En la culturalmente conservadora Libia, organizaciones de mujeres están tratando de transformar las palabras en hechos. En ese país, donde los crímenes cometidos contra las mujeres durante el reinado de Gaddafi son ampliamente reconocidos, el Parlamento está a punto de aprobar una nueva ley que considera la violación sexual durante conflictos armados un crimen de guerra. Sería el primer país del mundo en hacer algo así. No obstante, dos problemas fundamentales, e interconectados, deben resolverse sin dilación, el primero en torno a las reparaciones de las víctimas y el segundo en relación a la cultura de la impunidad prevaleciente en el país, tal y como ha señalado recientemente la fiscal jefe de la CPI, Fatou Bensouda. Sin duda, es necesario realizar esfuerzos adicionales a la hora de documentar no sólo los crímenes cometidos en Libia sino muchos otros crímenes sexuales perpetrados en multitud de países.

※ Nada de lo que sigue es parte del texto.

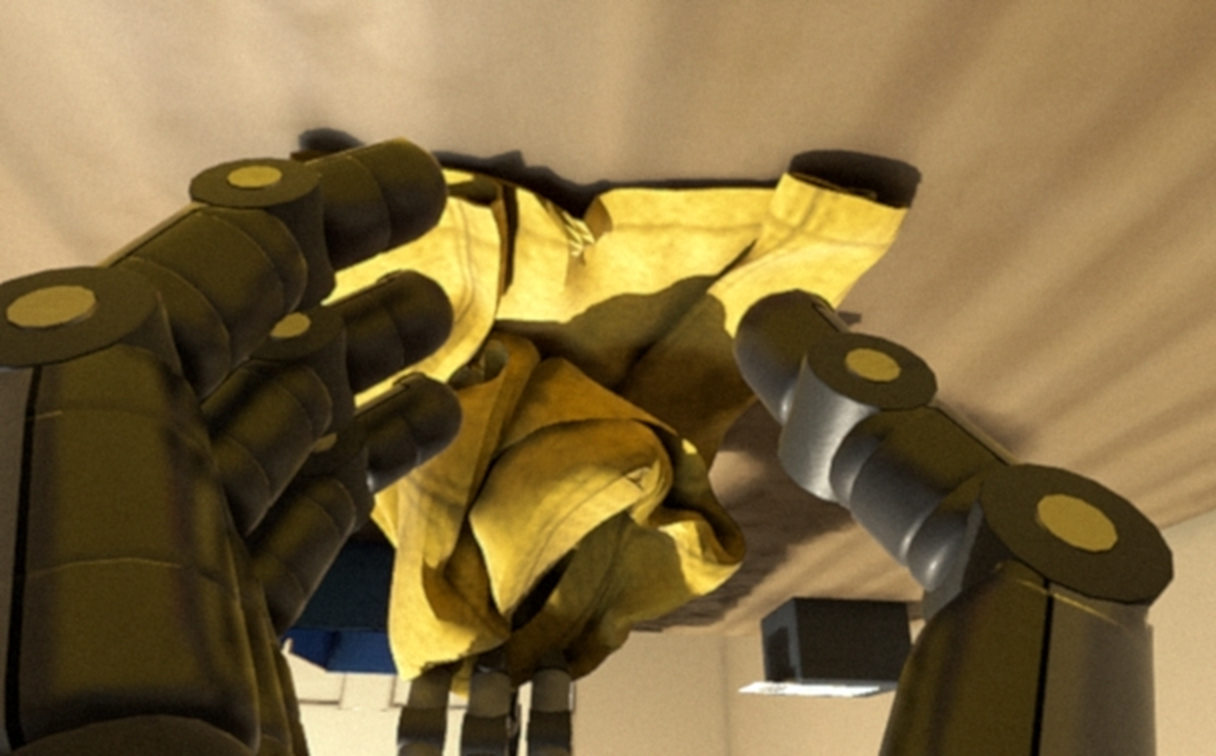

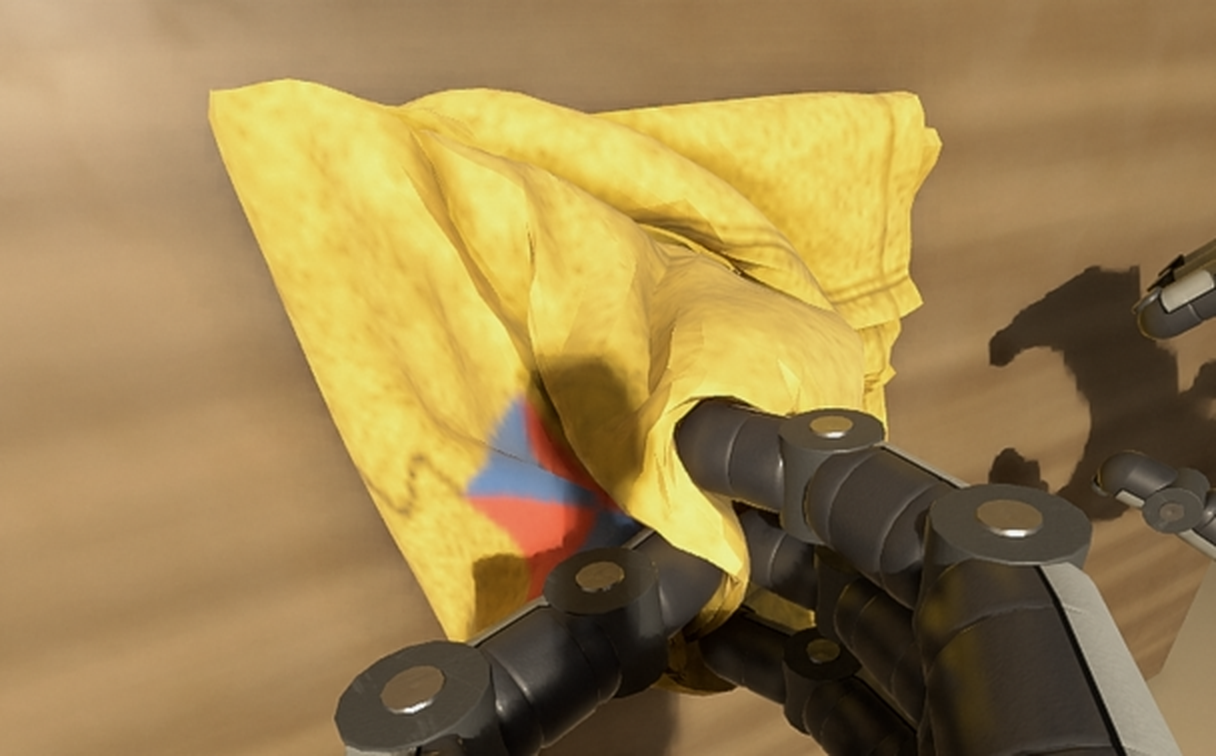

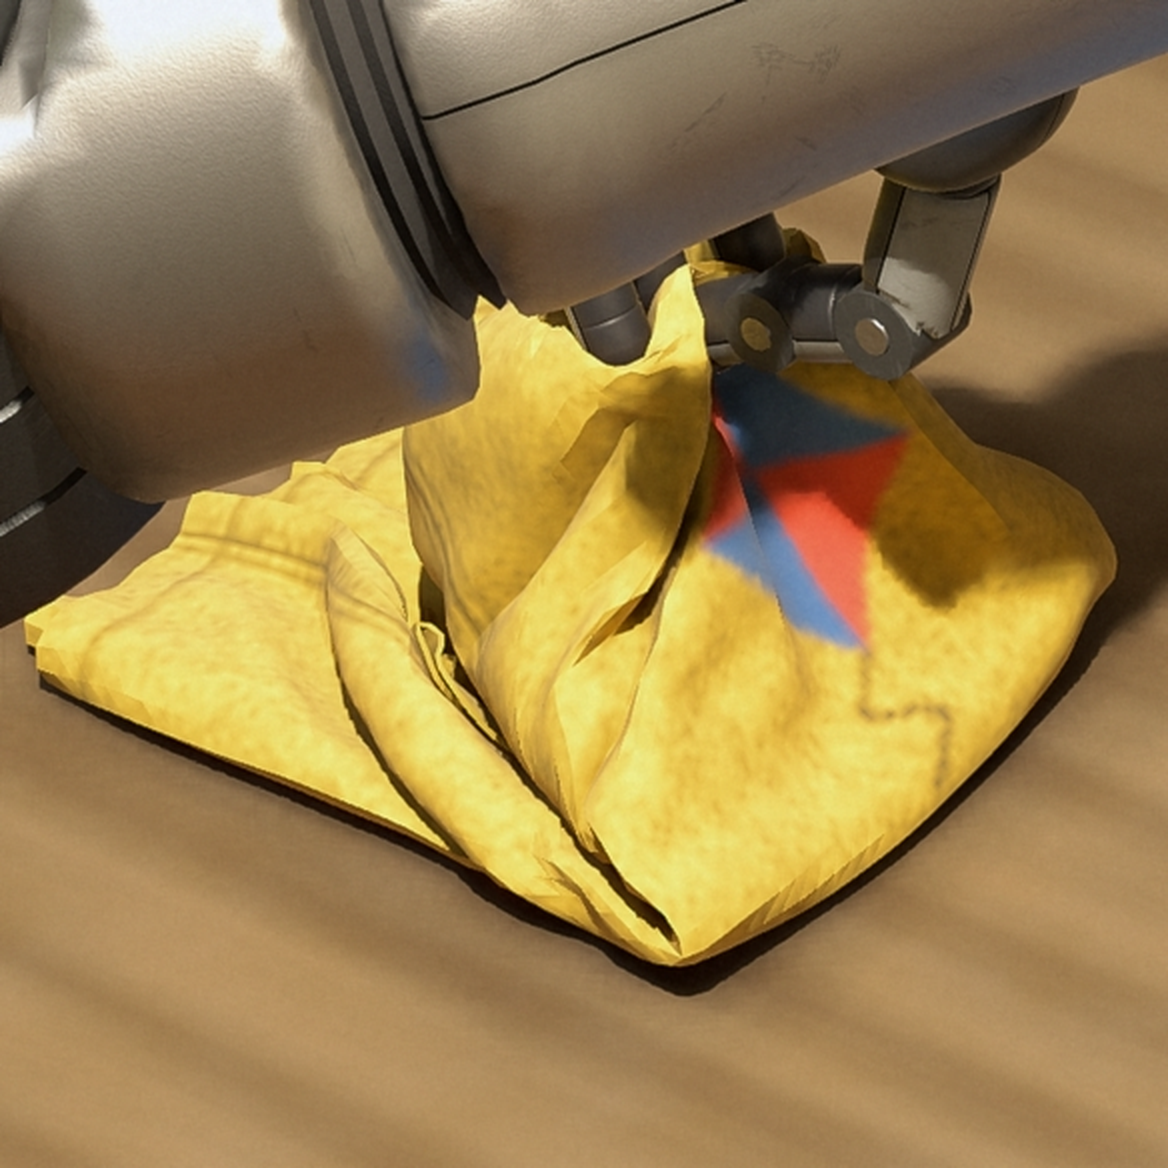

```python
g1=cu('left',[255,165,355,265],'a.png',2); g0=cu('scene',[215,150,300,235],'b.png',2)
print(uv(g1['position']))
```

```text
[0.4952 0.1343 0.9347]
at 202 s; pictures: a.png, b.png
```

¿Un futuro más esperanzador?

En medio de este triste panorama no debemos sino aplaudir los esfuerzos llevados a cabo por la ONG Working Group on Women, Peace and Security, primero presionando para la aprobación de la 1325 y más tarde luchando por su implementación en la práctica. En este sentido, podemos rescatar algunos puntos positivos.

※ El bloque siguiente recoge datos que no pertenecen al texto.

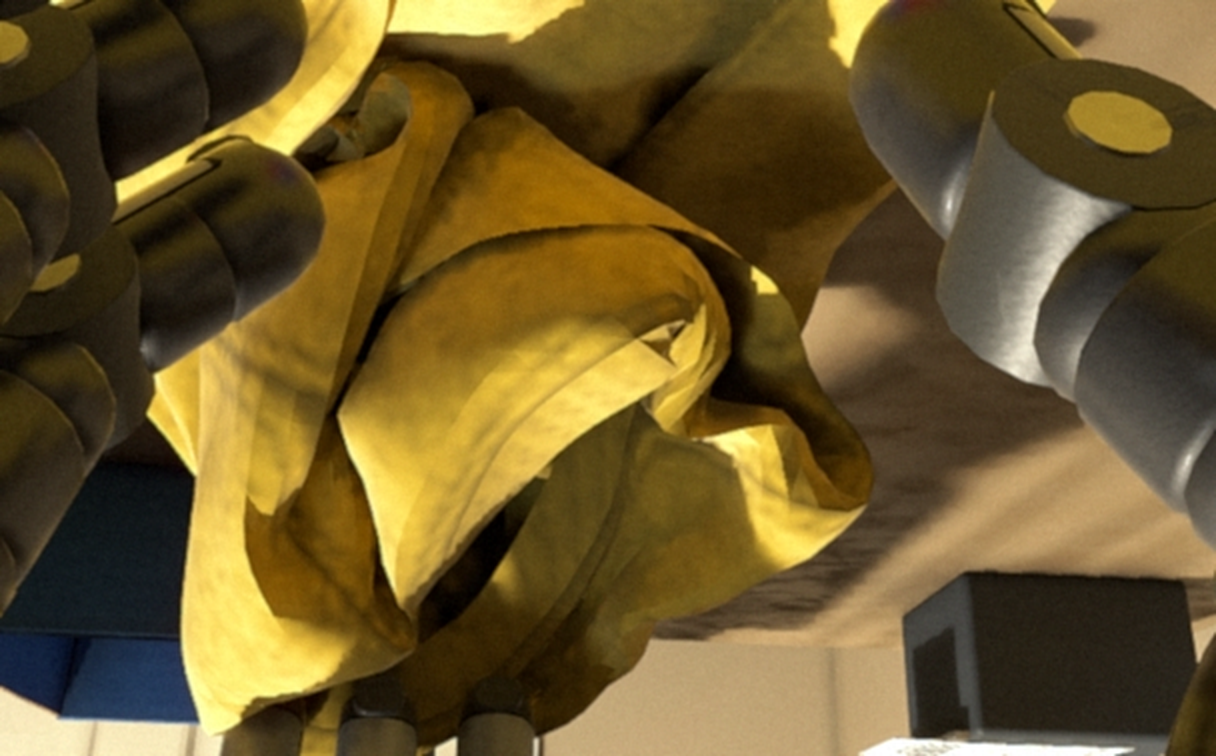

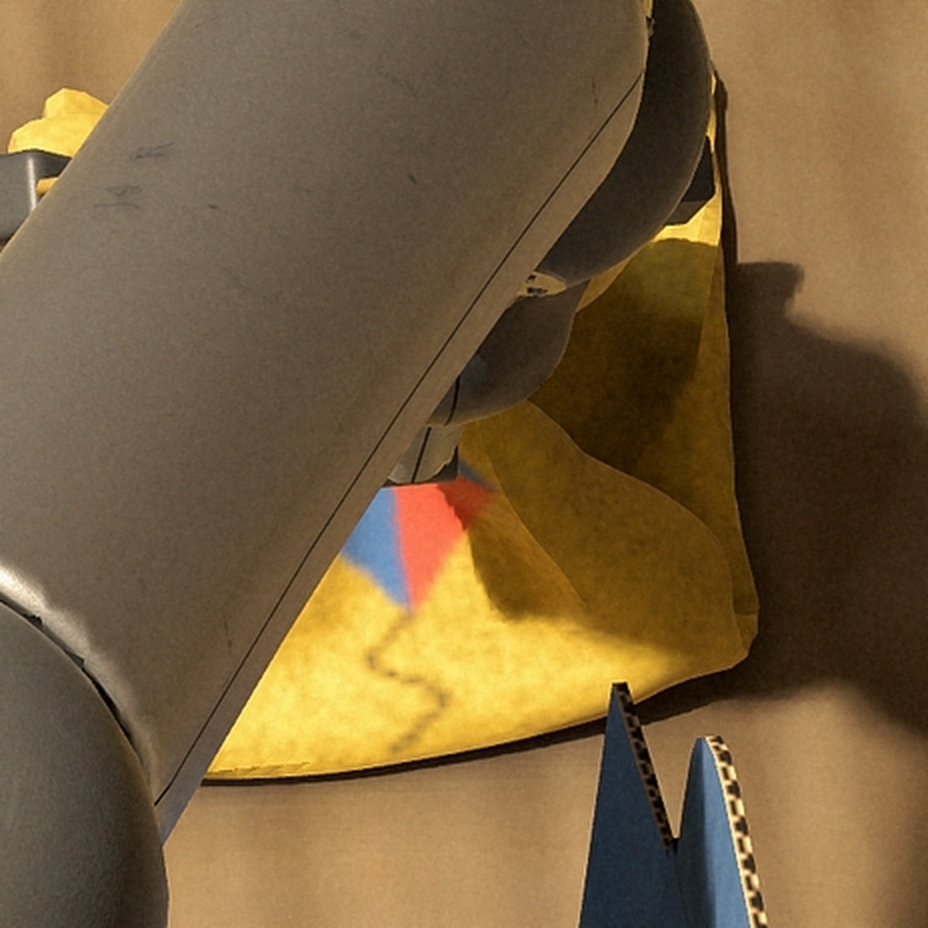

Por ejemplo, 41 países han adoptado Planes de Acción Nacionales para implementar la 1325 y seis más están en proceso de desarrollar otros tantos. En Mali, a pesar de la ausencia de mujeres en el proceso formal de paz y la impunidad en relación a las violaciones sexuales, el presidente interino Dioncounda Traoré nombró hace unos meses a Mme. Traoré Oumou Touré como Vice Presidenta de la Comisión para el Diálogo y la Reconciliación. En Kenia, las negociaciones en el marco del Proceso Nacional de Diálogo y Reconciliación lanzado tras el brote de violencia que sobrevino durante las elecciones de 2007 incluyó a un 33% de mujeres como mediadoras y a otro 25% como negociadoras.

En Irak, la creciente presión ejercida por activistas locales y la comunidad internacional desembocó en la redacción de una Ley Electoral que obliga a que al menos un 25% de los miembros de la Cámara Baja sean mujeres. E incluso más sorprendente, Ruanda acaba de superar a Suecia como el país con mayor representación parlamentaria femenina en el mundo, con un 56,3%.

En un mundo dominado por hombres las mujeres están ganando algunas batallas, pero en ningún caso nos podemos permitir perder la guerra.